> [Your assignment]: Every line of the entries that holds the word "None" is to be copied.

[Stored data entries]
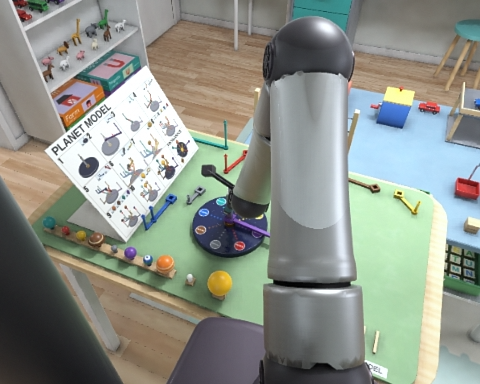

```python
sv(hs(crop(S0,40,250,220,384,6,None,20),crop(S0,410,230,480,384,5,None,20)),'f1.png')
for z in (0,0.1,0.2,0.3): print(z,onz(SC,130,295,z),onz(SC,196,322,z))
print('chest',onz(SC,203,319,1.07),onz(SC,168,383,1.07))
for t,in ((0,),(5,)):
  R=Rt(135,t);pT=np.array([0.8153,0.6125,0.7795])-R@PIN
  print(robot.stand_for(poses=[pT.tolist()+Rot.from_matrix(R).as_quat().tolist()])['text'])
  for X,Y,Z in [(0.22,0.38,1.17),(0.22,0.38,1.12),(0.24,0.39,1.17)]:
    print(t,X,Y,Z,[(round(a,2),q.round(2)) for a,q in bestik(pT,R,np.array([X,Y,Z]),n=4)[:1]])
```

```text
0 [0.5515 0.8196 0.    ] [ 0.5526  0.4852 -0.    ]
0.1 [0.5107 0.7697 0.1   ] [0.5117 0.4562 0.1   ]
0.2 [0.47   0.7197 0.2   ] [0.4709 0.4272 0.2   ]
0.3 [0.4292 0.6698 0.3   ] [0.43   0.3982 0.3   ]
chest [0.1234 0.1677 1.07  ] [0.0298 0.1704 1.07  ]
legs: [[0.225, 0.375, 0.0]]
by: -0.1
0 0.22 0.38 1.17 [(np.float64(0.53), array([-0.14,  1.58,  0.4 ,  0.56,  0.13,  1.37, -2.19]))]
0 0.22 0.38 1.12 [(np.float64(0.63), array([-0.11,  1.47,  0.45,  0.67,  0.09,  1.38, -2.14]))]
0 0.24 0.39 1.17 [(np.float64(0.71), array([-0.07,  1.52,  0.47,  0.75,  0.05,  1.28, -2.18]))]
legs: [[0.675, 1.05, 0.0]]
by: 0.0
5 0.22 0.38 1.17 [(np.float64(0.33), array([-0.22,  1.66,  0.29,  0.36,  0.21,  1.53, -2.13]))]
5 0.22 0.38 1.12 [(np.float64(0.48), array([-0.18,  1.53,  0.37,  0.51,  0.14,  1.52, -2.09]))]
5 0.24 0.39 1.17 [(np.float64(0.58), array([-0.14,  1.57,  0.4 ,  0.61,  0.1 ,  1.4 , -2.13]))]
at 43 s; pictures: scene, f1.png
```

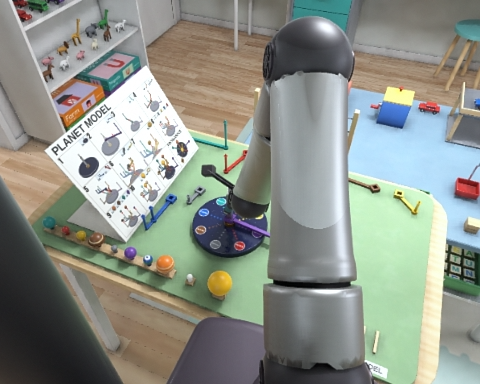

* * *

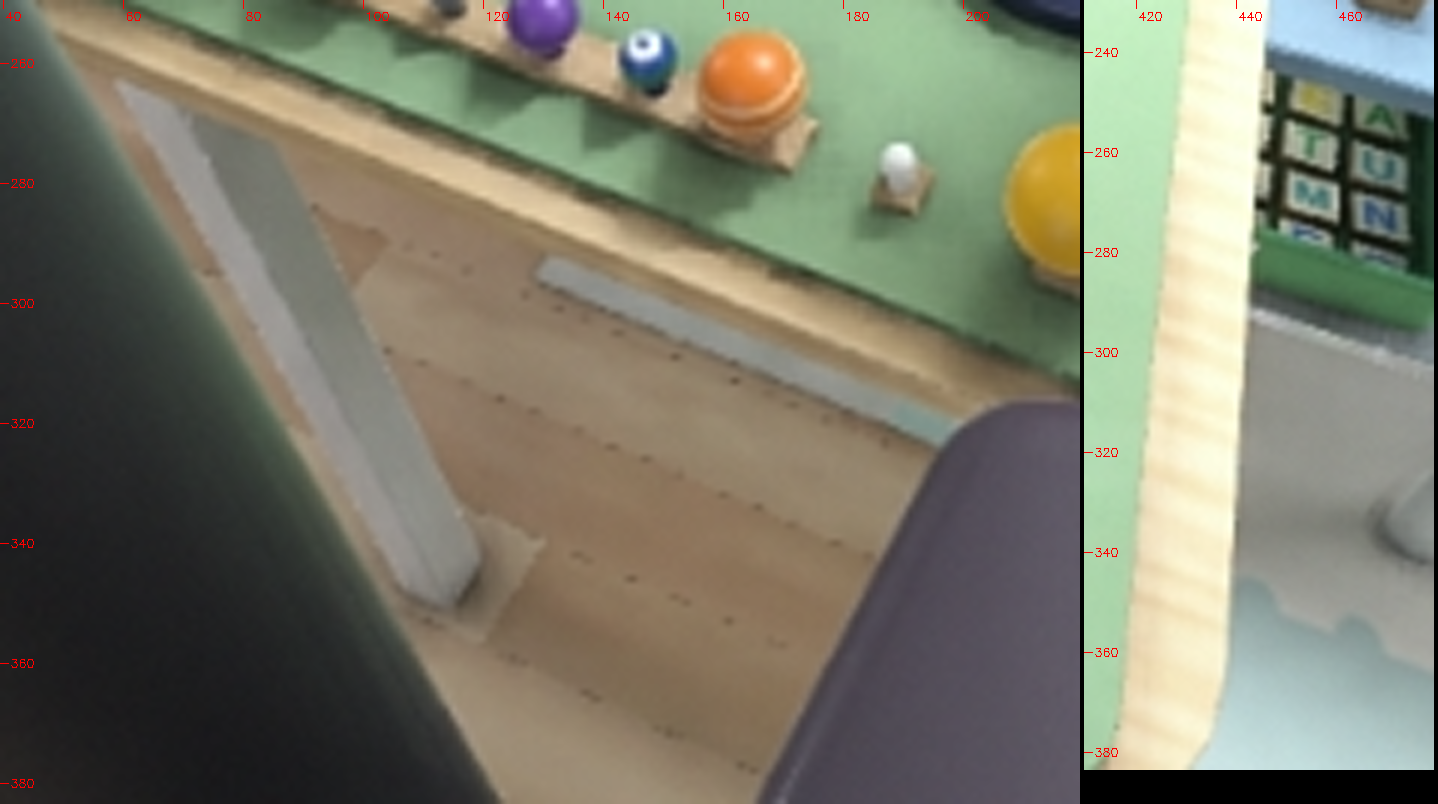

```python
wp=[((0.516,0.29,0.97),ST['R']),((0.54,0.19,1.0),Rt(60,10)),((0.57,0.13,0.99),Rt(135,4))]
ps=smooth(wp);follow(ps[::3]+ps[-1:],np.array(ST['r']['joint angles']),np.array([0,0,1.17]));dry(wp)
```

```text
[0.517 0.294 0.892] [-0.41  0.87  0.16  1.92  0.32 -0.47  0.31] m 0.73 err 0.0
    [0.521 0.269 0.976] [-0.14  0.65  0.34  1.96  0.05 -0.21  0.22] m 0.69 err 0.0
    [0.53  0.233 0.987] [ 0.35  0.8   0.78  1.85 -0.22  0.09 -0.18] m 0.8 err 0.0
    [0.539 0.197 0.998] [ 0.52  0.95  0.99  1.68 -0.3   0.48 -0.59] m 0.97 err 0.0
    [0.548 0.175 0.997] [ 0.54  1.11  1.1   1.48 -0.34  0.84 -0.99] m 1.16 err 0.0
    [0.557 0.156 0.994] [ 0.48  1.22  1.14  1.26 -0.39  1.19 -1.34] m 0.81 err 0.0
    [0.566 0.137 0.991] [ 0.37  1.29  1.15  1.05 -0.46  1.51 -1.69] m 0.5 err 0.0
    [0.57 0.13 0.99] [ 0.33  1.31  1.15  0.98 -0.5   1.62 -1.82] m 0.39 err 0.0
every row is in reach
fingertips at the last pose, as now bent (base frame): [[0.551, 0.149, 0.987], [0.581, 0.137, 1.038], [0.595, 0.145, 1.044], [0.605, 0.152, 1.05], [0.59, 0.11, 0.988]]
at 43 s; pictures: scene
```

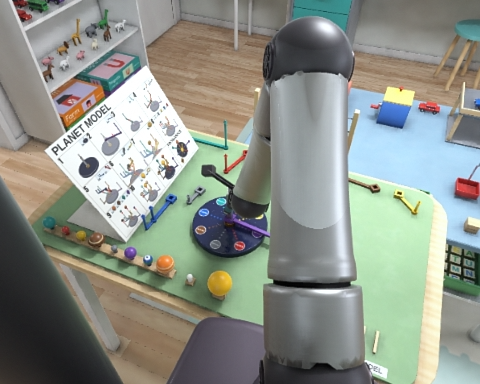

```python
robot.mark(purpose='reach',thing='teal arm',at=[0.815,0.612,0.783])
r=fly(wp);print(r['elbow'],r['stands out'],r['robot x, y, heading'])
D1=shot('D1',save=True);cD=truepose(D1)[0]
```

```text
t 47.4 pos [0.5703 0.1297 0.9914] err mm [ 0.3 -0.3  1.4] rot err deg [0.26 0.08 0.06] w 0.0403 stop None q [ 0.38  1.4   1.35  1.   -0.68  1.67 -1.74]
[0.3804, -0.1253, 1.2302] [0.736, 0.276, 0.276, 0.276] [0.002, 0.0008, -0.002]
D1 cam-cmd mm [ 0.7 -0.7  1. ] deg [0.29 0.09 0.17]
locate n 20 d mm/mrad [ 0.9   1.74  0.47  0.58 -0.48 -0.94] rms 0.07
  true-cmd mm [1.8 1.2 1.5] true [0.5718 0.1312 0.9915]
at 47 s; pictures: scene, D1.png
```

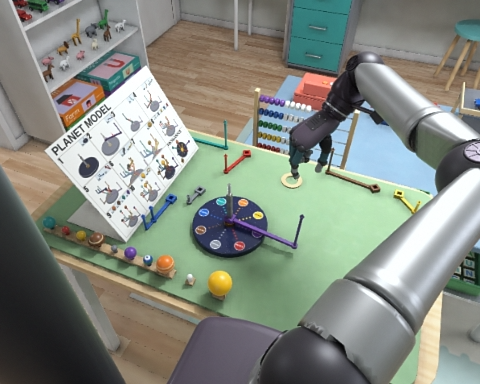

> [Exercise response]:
sv(hs(crop(S0,40,250,220,384,6,None,20),crop(S0,410,230,480,384,5,None,20)),'f1.png')
t 47.4 pos [0.5703 0.1297 0.9914] err mm [ 0.3 -0.3  1.4] rot err deg [0.26 0.08 0.06] w 0.0403 stop None q [ 0.38  1.4   1.35  1.   -0.68  1.67 -1.74]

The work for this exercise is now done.